Calinda B: Maeve, last week we broached the topic of communication. Let’s continue the conversation with a talk about communication, shall we?
I was once an expert in the kind of communication that really messed up a relationship! I didn’t know how to be transparent and honest with myself. I therefore could not be honest with my partner. That led to all kinds of relationship disasters, including one extremely painful divorce.
Maeve : Calinda, what you are describing here is the kind of communication we all learned in the schools of family of origins, the graduate schools of movies and television, and the on-going night school of the advice of well-meaning friends. It doesn’t work.
It takes awareness, desire and good teachers to allow us to dive into the self-knowledge of who we are and what we are really feeling and wanting. It also takes courage to say the hard things, the vulnerable things. And it takes skill and tools to communicate so that our partners and friends can hear us without feeling attacked or demeaned, but heard and understood.
Calinda B: Oh, boy, you’ve got that right!
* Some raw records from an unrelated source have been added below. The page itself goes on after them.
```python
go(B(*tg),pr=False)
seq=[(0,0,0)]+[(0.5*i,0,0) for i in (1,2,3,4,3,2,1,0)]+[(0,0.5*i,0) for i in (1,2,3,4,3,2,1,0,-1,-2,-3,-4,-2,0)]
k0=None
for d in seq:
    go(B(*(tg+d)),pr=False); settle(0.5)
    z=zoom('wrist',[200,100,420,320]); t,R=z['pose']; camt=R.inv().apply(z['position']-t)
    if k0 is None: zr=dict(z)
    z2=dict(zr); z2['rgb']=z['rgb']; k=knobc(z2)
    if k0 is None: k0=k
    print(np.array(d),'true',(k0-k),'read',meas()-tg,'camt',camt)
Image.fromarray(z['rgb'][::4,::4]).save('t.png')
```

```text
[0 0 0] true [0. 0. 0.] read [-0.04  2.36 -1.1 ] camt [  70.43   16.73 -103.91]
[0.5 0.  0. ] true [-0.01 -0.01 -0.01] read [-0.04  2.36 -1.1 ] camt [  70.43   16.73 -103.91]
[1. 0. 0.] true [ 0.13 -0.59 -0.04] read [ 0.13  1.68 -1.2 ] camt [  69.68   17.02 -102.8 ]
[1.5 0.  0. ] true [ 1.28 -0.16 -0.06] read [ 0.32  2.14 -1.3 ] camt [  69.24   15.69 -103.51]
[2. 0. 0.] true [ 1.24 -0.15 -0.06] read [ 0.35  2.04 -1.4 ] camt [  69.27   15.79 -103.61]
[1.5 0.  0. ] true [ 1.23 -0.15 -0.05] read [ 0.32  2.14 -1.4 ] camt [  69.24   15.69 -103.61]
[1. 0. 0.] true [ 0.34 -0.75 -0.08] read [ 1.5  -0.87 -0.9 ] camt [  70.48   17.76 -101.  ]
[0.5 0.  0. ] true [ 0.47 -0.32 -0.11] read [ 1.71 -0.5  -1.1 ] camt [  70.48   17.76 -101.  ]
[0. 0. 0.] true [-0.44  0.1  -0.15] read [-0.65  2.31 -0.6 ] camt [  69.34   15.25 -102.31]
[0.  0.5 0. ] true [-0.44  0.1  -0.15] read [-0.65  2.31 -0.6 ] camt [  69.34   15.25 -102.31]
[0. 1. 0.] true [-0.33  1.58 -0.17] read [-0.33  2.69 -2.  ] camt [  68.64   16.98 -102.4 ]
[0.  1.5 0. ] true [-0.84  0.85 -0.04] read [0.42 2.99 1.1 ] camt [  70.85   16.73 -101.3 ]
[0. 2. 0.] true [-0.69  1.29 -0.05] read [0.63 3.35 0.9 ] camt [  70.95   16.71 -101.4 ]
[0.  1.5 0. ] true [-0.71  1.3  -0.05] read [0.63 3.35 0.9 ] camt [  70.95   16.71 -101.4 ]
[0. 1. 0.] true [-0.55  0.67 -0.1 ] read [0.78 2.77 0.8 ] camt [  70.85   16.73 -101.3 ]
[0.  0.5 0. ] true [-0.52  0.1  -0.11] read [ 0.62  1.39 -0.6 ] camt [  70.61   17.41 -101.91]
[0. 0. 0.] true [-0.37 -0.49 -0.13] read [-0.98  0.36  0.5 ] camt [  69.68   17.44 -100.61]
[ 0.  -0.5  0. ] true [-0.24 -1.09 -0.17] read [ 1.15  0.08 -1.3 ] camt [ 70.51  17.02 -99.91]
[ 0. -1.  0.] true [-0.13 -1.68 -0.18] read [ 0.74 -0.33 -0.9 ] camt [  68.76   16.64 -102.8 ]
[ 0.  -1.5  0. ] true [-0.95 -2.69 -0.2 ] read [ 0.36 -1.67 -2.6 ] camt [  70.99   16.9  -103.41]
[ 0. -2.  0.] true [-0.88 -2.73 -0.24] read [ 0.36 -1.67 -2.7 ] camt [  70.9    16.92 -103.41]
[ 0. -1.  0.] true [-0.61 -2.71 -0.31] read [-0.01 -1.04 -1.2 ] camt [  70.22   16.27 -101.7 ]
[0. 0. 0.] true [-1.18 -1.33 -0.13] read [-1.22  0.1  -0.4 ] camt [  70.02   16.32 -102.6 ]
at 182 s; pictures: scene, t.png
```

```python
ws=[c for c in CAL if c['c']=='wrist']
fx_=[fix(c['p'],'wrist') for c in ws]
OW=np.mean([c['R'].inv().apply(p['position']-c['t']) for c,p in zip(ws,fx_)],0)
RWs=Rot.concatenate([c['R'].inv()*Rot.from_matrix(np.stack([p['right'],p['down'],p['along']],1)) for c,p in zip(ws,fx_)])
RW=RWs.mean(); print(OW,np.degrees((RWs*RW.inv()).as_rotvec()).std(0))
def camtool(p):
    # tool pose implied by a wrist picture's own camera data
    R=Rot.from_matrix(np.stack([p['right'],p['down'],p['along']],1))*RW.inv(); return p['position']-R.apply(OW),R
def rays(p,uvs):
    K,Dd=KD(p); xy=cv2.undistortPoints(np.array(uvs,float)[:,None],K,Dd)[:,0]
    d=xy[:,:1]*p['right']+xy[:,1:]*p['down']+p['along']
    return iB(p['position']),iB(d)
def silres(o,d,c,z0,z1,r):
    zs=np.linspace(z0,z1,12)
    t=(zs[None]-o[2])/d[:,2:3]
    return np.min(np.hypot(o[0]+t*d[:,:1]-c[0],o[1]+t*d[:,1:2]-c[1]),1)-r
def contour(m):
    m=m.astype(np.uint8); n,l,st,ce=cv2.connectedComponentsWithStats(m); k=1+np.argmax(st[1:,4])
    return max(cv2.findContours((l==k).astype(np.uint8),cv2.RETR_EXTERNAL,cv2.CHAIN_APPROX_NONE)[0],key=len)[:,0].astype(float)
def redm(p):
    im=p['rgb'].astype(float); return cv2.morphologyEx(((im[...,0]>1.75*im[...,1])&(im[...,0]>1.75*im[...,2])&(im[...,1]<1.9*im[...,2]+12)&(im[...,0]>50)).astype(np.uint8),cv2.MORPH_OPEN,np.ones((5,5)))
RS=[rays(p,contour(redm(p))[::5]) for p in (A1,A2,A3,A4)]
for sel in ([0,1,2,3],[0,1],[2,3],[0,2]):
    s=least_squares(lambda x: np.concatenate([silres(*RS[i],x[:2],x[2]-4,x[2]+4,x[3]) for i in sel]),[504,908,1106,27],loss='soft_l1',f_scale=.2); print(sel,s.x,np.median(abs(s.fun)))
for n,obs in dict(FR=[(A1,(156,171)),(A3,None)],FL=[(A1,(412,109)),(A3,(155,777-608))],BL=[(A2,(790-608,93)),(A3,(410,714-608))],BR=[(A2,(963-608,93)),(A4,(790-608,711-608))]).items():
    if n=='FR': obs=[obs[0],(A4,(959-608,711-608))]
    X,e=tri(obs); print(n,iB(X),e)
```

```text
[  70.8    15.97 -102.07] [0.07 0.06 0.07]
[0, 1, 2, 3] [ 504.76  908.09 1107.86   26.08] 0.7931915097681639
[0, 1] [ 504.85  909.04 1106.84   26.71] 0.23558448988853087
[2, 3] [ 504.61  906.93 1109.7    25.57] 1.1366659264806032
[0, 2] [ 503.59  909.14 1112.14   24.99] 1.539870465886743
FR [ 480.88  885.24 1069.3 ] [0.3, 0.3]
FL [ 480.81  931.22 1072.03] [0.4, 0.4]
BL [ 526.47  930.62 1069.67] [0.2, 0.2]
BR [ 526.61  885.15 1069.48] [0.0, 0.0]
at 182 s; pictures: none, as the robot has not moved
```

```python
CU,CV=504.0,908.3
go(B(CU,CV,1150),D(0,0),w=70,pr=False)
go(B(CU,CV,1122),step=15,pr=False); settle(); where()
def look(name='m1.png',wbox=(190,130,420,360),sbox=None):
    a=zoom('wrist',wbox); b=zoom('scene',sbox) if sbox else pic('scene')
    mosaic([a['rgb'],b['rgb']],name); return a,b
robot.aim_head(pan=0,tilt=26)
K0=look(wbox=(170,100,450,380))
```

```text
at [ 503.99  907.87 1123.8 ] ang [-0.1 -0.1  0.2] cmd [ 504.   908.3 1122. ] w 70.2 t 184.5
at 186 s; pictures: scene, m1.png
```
In my second marriage, my husband and I learned how to be scathingly honest with one another. We went through a long period that spanned several years in which we faced one another with soul-baring honesty. The kinds of things we shared – I shared – were extremely difficult to say and feel. It was both painful and exhilarating.
The marriage ended but I wasn’t done dealing with my own dysfunction yet! After that, until I began to clean up my act and face myself, I had several guys who flat out lied to me about what they were up to. One would even tell me things right to my face that I knew weren’t true. When I’d confront him about it, he’d turn it around on me, stating that I was the problem! That was deeply painful and led to lots more heartbreak. Through these interactions, I learned about what not to do. I know first-hand what not telling the truth to my partner and being lied to can result in – a not very fulfilling relationship.
Maeve: That’s putting mildly, Calinda. It can be so painful, and have us feeling disconnected and resentful. That can be such a sad thing.
Calinda: At this point I find that being direct and honest in my committed partnership is the ticket to success. That really works for me and my partner. We’ve been together for 9 years now and it just keeps getting better thanks to our commitment to honesty.
Maeve: You and TOSP are great examples of what works, and what it takes.
Calinda: I have a friend whose communication style is to bury his head in the sand and not deal with issues. In fact, I know a couple of people like that. Another friend uses sarcasm and criticizes her husband to get her point across. You always have to guess at what she is really saying but you can bet that she is one pissed off gal in those moments!
Maeve: Ouch! And that is so common. I’m afraid that is what keeps my husband and I in business. But, nobody is intentionally destructive or mean. We just do what we learned. And, we really do the best we can.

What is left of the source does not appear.